Rejoice not thou, whole Philistia (A.V. Palestina) because the rod (A.V. of him) that smote thee is broken: for out of the serpent’s root shall come forth a cockatrice, and his fruit shall be a fiery flying serpent. (Isa. 14:29).
Such evil is flying in the Church when there is belief in instantaneous salvation from immediate mercy; for by it
1. Religion is abolished;
2. Security is induced;
3. And condemnation is ascribed to the Lord.
 Concerning the First: By it religion is abolished. There are two things that are the essentials and at the same time the universals of religion, namely, the acknowledgment of God and repentance. These two are void of meaning to those who believe they are saved from mercy alone, no matter how they live; for what need is there of anything more than to exclaim, Have mercy on me, O God? With regard to everything else pertaining to religion they are in darkness, and they even love the darkness.
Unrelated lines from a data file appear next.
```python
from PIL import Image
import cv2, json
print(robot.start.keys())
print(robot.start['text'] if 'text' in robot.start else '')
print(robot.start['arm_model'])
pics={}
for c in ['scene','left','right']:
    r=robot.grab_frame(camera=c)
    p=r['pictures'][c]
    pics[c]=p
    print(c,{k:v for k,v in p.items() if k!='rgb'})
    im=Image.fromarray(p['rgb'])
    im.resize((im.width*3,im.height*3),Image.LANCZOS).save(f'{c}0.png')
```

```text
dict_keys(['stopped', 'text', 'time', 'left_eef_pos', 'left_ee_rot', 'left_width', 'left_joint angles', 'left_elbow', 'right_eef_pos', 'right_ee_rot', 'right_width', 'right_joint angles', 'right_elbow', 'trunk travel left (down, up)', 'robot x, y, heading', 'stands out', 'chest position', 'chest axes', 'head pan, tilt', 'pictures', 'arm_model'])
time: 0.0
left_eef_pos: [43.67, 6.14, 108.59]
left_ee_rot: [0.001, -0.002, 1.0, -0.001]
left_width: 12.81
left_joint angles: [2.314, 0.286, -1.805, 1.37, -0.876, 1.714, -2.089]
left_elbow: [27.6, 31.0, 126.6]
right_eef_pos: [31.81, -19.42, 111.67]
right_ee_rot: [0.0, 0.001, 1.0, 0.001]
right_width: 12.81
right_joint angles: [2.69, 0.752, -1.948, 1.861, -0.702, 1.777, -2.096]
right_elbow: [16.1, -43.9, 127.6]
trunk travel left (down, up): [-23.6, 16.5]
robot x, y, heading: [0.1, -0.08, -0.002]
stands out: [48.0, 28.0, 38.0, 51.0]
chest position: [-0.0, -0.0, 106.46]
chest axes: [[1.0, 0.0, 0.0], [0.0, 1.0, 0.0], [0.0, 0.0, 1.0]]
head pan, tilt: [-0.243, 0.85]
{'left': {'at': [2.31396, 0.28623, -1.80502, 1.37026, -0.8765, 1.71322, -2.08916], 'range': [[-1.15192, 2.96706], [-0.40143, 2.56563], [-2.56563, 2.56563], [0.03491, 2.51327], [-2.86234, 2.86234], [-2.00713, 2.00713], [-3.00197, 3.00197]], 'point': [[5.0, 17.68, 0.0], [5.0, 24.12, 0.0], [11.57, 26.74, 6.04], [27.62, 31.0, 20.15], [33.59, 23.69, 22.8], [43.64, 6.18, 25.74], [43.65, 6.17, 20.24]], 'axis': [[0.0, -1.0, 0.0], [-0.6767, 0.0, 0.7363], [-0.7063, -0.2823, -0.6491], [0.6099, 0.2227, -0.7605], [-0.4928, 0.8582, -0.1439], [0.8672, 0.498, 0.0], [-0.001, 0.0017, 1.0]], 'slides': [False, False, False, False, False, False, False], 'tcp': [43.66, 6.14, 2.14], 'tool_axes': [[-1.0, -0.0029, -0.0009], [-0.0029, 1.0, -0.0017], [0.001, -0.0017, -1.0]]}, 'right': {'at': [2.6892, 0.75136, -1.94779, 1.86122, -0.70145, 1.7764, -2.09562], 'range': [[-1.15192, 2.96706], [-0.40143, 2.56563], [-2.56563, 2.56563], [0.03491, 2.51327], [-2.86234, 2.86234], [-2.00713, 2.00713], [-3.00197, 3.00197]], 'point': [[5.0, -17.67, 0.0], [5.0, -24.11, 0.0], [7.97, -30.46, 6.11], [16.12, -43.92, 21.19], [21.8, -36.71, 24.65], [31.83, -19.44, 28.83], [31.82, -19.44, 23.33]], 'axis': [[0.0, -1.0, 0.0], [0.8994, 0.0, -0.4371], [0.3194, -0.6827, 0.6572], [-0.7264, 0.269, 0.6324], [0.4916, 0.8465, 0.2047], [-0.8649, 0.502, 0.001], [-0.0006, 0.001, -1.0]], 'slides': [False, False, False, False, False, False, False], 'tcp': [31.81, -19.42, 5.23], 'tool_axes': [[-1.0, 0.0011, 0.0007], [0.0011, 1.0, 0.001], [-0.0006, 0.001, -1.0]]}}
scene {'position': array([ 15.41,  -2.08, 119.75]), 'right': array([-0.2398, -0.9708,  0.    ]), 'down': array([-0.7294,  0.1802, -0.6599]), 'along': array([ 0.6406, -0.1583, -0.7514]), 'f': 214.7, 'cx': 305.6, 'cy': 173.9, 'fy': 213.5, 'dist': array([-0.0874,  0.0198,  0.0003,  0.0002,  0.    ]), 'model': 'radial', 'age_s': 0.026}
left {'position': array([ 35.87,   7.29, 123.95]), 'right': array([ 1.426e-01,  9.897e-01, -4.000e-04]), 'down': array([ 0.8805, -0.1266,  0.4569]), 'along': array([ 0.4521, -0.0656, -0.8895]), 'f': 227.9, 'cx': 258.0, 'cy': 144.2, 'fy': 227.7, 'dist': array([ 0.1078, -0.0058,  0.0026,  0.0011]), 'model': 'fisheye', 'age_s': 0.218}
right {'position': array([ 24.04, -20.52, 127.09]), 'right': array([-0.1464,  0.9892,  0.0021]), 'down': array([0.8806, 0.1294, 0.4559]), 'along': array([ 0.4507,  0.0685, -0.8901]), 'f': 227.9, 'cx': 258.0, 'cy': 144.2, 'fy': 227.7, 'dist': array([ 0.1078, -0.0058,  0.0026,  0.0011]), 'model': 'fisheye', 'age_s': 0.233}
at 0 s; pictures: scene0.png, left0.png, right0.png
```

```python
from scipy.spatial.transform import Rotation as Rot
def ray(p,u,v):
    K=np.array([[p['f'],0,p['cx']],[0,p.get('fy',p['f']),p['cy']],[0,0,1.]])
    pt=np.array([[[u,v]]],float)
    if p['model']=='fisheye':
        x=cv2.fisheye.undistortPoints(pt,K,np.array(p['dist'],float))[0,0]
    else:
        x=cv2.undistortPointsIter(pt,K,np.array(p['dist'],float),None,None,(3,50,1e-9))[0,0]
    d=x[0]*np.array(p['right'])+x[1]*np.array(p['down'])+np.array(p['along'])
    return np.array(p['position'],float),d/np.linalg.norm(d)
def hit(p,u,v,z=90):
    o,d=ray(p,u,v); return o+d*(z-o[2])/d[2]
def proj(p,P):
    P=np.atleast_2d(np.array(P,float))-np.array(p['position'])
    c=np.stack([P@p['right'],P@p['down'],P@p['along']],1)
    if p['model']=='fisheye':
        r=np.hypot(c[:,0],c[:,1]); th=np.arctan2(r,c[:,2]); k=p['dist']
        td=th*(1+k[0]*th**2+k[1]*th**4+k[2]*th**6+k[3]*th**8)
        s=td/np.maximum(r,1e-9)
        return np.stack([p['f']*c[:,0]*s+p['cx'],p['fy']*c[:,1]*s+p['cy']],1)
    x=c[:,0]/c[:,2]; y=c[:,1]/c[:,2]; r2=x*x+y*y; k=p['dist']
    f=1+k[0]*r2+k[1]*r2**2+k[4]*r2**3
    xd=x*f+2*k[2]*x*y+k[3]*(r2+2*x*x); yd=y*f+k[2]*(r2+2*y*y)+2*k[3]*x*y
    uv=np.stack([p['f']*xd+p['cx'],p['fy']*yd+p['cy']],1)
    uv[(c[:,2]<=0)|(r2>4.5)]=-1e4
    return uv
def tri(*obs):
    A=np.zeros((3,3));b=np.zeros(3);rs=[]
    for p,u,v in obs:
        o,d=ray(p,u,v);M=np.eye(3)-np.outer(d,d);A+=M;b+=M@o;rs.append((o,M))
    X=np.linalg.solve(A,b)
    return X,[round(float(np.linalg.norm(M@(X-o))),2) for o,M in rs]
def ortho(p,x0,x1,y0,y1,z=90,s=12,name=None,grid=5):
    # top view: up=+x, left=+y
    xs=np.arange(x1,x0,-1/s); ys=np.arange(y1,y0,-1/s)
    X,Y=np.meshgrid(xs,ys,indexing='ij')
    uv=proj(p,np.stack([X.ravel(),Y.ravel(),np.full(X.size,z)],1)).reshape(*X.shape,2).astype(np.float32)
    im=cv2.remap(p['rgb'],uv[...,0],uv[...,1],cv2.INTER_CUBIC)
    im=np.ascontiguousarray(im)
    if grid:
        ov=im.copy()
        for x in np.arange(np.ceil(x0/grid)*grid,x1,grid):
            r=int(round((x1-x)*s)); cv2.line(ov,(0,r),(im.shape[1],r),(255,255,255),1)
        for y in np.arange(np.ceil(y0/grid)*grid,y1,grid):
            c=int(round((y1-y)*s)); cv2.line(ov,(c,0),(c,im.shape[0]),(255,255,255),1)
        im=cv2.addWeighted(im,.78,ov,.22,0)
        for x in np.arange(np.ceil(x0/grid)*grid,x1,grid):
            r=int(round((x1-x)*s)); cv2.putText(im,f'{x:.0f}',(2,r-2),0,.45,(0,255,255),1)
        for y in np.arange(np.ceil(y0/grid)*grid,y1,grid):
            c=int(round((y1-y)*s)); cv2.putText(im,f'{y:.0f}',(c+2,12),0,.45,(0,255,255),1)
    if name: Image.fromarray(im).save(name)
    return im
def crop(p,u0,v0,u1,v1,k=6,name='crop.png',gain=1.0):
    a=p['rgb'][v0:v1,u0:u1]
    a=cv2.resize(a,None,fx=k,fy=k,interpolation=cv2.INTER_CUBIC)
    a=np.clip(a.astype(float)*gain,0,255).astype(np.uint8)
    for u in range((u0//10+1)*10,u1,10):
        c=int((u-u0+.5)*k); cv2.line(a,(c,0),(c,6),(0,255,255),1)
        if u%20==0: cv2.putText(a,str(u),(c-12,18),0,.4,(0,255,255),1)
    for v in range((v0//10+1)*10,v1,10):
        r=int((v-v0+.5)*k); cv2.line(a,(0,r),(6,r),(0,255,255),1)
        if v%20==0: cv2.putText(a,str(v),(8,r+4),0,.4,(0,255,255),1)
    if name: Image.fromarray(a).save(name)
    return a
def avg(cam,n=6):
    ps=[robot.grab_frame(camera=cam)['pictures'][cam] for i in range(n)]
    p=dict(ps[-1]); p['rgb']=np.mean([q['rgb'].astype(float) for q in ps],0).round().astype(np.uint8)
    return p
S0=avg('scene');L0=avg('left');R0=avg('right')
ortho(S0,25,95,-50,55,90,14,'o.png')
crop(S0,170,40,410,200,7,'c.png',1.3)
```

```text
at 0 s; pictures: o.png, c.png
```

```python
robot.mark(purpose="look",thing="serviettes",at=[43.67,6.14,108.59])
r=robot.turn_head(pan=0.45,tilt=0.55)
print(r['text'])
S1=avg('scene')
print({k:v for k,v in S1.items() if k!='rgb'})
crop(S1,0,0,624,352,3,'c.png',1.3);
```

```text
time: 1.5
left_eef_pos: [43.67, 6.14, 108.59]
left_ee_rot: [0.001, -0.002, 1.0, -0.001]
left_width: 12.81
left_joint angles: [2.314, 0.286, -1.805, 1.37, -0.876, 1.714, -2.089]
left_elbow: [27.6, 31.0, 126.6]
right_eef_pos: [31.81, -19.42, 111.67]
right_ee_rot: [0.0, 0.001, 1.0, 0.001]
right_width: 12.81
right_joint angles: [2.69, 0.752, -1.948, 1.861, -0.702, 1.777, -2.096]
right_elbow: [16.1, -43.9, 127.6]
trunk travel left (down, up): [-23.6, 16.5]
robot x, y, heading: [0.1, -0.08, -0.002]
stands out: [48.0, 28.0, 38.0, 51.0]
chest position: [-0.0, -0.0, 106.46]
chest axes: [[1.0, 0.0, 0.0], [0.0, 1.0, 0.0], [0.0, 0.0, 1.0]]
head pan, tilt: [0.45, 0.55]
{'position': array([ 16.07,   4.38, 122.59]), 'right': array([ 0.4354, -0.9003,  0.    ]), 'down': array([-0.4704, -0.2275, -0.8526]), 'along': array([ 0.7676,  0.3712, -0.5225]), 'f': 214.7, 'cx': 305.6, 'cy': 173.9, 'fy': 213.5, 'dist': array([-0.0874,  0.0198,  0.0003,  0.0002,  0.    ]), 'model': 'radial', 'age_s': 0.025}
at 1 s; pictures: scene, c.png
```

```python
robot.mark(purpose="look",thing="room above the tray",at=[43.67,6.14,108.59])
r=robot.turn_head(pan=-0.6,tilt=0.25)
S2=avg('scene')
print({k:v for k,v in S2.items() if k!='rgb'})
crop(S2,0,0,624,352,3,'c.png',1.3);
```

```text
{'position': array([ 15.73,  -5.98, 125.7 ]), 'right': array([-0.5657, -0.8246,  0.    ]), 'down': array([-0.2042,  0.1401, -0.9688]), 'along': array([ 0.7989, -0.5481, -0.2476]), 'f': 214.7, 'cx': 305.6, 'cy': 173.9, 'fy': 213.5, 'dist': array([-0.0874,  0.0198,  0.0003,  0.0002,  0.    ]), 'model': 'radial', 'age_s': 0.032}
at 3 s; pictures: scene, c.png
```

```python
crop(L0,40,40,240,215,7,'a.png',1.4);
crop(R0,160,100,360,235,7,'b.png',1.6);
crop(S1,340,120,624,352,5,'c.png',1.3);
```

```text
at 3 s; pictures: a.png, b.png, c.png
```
With regard to the first essential of the Church, namely, the acknowledgment of God, they only think, What is God? Who ever saw Him? If it is said that there is a God, and that He is one, they say that He is one; if it is said that there are three, they also say that there are three, but that the three must be called one. This is their acknowledgment of God.
 With regard to the other essential of the Church, namely, repentance, they give it no thought; and consequently they give no thought to any sin, and at length they do not know that there is such a thing as sin. Then they hear, and drink it in with pleasure, that the law does not condemn, because the Christian is not under its yoke. If only you say, Have mercy on me, O God, for the sake of the Son, you will be saved. This with them is the repentance of life. If, however, you take away repentance, or what is the same thing, separate life from religion, what remains but the words, Have mercy on me? Hence it is that they could not do otherwise than maintain that salvation is instantaneous, effected by uttering these words, even at the hour of death, if not before. What, then, is the Word to them but a voice obscure and enigmatic, issuing from a tripod in a cave, or like an unintelligible response from the oracle of an idol? In a word, if you take away repentance, that is, if you separate life from religion, what then is man but evil glowing from infernal fire, or a fiery flying serpent in the Church? For without repentance man is in evil, and evil is hell.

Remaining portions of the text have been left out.